Prior has been on the run from the doctor ever since. Actually, he’s lucky that he can still stand. As the Cubs 2003 playoff run has dissolved like a spilled beer in the bleachers, Prior’s career has gone downhill. He bruised his shoulder in 2003, which cost him a 20-win season. He missed three months of 2004 with right Achilles tendenitis, pitched in only 21 games, and went 6-4.

Last year, he was solid on a poor team, going 11-7 with 188 strikeouts in 166 2/3 innings, but missed time, first because of inflammation, then because of a fracture in his right elbow. That’s not good in the baseball business. That’s called, ‘Having a medical.’ This season, he has yet to pitch, and he’ll spend the anniversary of his heralded draft selection on a rehabilitation assignment in the minor leagues. A strained muscle in his right shoulder has cost him the first two months of this season.

Having a medical history is baseball’s version of baggage, Five years after Prior left USC, there still hasn’t been a college pitcher of his quality (including Jered Weaver).
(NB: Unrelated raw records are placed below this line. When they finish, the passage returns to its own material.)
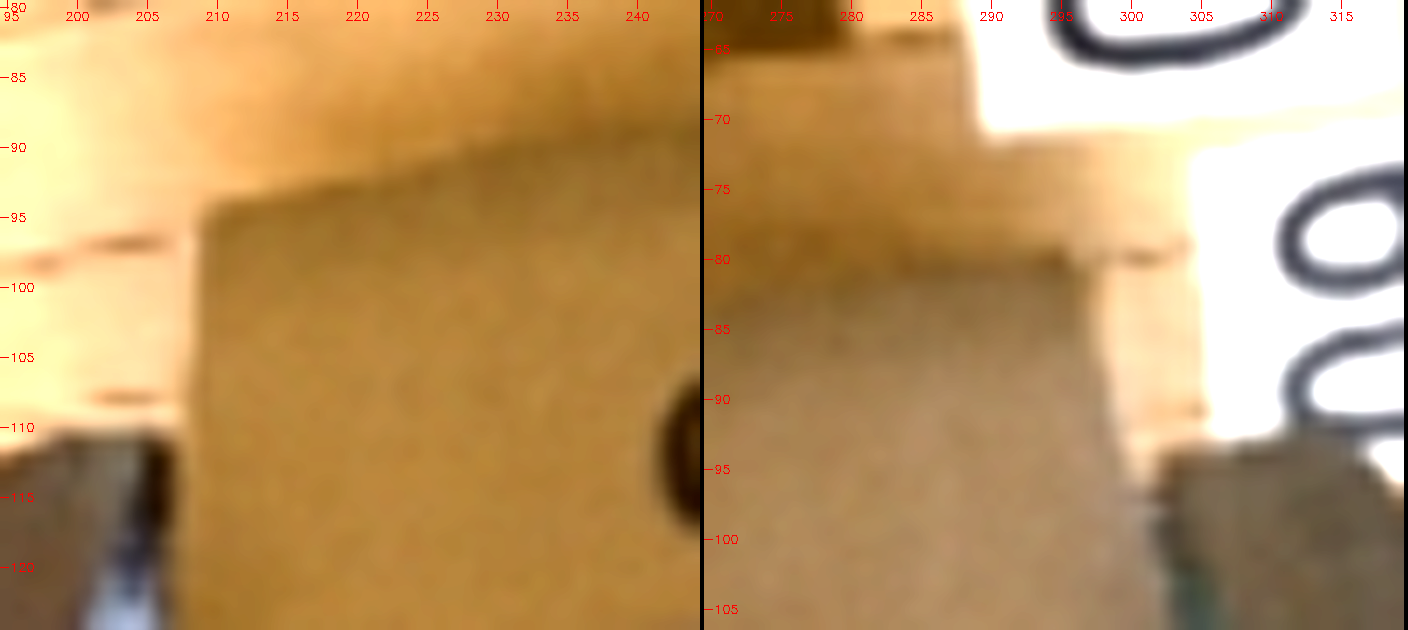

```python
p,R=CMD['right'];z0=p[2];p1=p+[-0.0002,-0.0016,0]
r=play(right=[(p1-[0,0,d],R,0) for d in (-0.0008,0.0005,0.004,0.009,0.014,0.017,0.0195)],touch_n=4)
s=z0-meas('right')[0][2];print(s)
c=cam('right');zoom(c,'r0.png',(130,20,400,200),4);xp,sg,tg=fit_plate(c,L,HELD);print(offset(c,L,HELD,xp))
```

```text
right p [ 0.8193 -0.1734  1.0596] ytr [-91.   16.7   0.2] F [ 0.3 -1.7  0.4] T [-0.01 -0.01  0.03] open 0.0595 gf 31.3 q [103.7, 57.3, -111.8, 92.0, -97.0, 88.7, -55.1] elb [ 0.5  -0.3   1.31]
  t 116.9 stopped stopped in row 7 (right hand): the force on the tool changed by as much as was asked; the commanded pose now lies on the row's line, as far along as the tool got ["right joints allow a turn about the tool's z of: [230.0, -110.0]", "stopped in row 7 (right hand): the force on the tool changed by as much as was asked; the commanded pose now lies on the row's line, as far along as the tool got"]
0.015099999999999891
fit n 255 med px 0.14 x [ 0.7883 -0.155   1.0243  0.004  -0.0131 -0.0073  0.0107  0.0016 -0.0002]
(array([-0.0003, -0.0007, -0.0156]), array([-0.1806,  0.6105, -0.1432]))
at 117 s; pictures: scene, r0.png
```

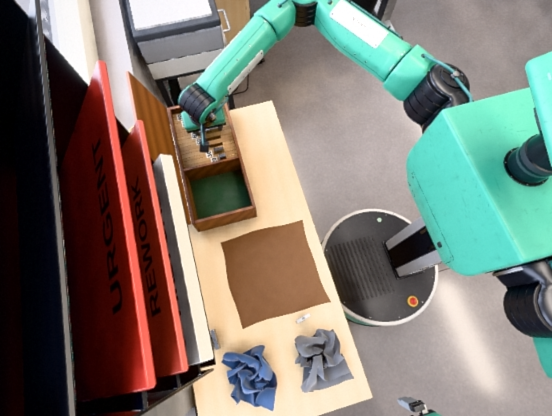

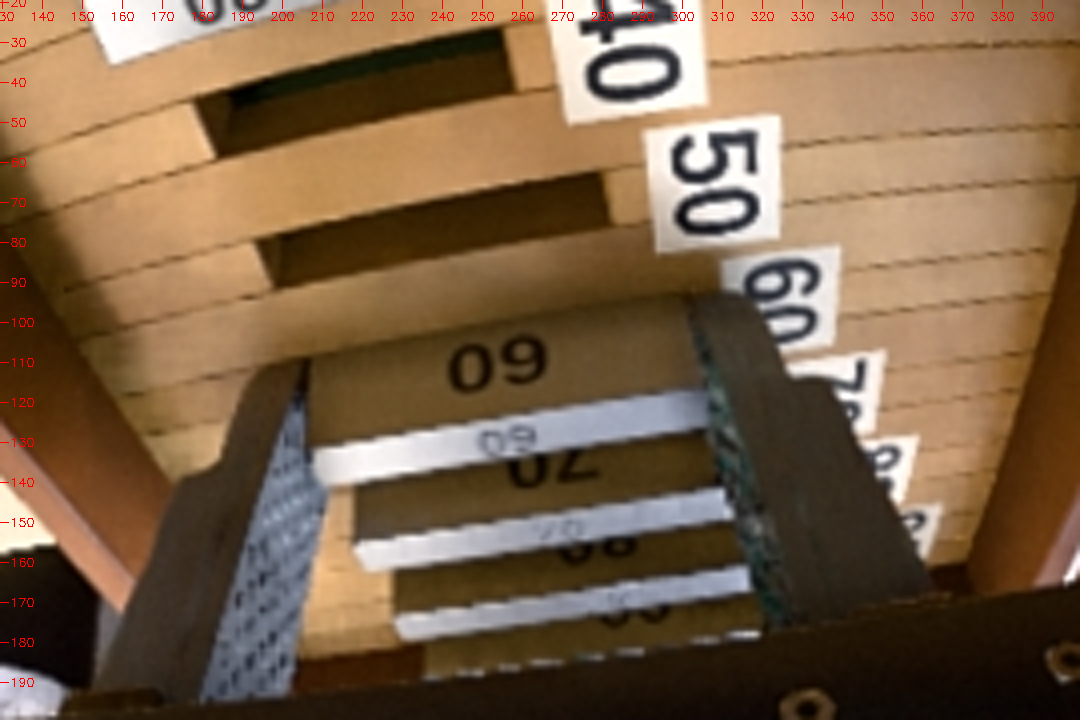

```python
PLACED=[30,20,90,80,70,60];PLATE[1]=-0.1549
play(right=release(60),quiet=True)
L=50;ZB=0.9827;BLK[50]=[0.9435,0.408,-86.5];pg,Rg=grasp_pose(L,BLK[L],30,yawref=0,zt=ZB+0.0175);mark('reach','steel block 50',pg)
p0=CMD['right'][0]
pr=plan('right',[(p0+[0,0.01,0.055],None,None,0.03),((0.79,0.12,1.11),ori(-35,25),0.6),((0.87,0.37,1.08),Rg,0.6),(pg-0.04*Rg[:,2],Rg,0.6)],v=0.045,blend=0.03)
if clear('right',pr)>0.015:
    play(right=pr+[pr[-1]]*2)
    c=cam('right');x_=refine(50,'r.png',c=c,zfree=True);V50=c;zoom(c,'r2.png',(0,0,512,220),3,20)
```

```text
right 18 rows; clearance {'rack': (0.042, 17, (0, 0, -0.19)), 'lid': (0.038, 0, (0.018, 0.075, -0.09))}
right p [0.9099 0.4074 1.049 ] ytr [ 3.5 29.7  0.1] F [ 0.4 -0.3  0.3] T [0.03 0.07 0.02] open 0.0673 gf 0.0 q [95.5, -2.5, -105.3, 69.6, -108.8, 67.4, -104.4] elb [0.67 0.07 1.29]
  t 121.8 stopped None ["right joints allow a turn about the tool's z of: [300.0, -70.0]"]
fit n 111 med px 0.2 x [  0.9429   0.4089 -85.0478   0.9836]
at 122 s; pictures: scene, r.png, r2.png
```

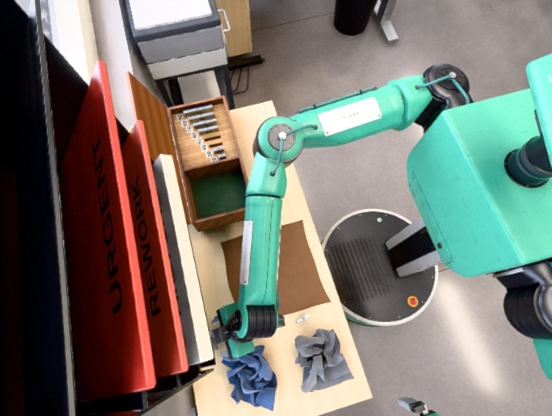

Prior was 15-1, 1.69 that year and had 202 strikeouts against 18 walks in 139 innings. The sad part is that, because of his injury history, the best Prior has ever been was in his final year at USC in 2001 and in his first full season with the Cubs in 2003. Meanwhile, Mauer has steadily improved and become one of the game’s best young catchers.

Prior is only 25, and though his lifetime record of 41-27 looks nice, the same scouts who watched Scherzer today know Prior can be so much better if he can only stay healthy. Prior’s time is nowhere near expired, but as of now, he’s more parable than pitcher, a warning to kids like Scherzer. Enjoy these moments, because when draft day comes and goes, you never know where you’ll be standing five years from today.